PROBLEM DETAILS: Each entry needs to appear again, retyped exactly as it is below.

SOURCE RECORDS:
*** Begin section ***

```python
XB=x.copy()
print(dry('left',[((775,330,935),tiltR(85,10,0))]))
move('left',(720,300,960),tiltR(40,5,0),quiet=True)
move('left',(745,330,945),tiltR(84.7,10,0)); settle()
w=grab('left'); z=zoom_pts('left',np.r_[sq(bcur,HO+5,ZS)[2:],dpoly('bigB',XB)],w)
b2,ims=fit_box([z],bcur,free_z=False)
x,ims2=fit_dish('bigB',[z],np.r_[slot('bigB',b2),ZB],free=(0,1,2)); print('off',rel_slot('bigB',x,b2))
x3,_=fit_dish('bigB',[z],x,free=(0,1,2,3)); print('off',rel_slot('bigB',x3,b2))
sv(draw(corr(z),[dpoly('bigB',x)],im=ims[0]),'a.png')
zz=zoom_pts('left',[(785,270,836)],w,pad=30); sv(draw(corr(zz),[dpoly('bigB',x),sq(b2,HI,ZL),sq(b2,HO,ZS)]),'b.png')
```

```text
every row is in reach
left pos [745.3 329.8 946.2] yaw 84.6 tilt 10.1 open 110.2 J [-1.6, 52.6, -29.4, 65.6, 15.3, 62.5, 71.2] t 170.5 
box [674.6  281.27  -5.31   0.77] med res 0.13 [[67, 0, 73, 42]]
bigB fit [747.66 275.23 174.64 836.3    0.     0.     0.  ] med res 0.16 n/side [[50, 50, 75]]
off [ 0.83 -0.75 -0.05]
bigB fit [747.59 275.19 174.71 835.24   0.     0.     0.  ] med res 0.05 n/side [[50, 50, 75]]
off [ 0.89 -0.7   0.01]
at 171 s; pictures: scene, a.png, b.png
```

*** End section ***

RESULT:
```python
XB=x.copy()
print(dry('left',[((775,330,935),tiltR(85,10,0))]))
move('left',(720,300,960),tiltR(40,5,0),quiet=True)
move('left',(745,330,945),tiltR(84.7,10,0)); settle()
w=grab('left'); z=zoom_pts('left',np.r_[sq(bcur,HO+5,ZS)[2:],dpoly('bigB',XB)],w)
b2,ims=fit_box([z],bcur,free_z=False)
x,ims2=fit_dish('bigB',[z],np.r_[slot('bigB',b2),ZB],free=(0,1,2)); print('off',rel_slot('bigB',x,b2))
x3,_=fit_dish('bigB',[z],x,free=(0,1,2,3)); print('off',rel_slot('bigB',x3,b2))
sv(draw(corr(z),[dpoly('bigB',x)],im=ims[0]),'a.png')
zz=zoom_pts('left',[(785,270,836)],w,pad=30); sv(draw(corr(zz),[dpoly('bigB',x),sq(b2,HI,ZL),sq(b2,HO,ZS)]),'b.png')
```

```text
every row is in reach
left pos [745.3 329.8 946.2] yaw 84.6 tilt 10.1 open 110.2 J [-1.6, 52.6, -29.4, 65.6, 15.3, 62.5, 71.2] t 170.5 
box [674.6  281.27  -5.31   0.77] med res 0.13 [[67, 0, 73, 42]]
bigB fit [747.66 275.23 174.64 836.3    0.     0.     0.  ] med res 0.16 n/side [[50, 50, 75]]
off [ 0.83 -0.75 -0.05]
bigB fit [747.59 275.19 174.71 835.24   0.     0.     0.  ] med res 0.05 n/side [[50, 50, 75]]
off [ 0.89 -0.7   0.01]
at 171 s; pictures: scene, a.png, b.png
```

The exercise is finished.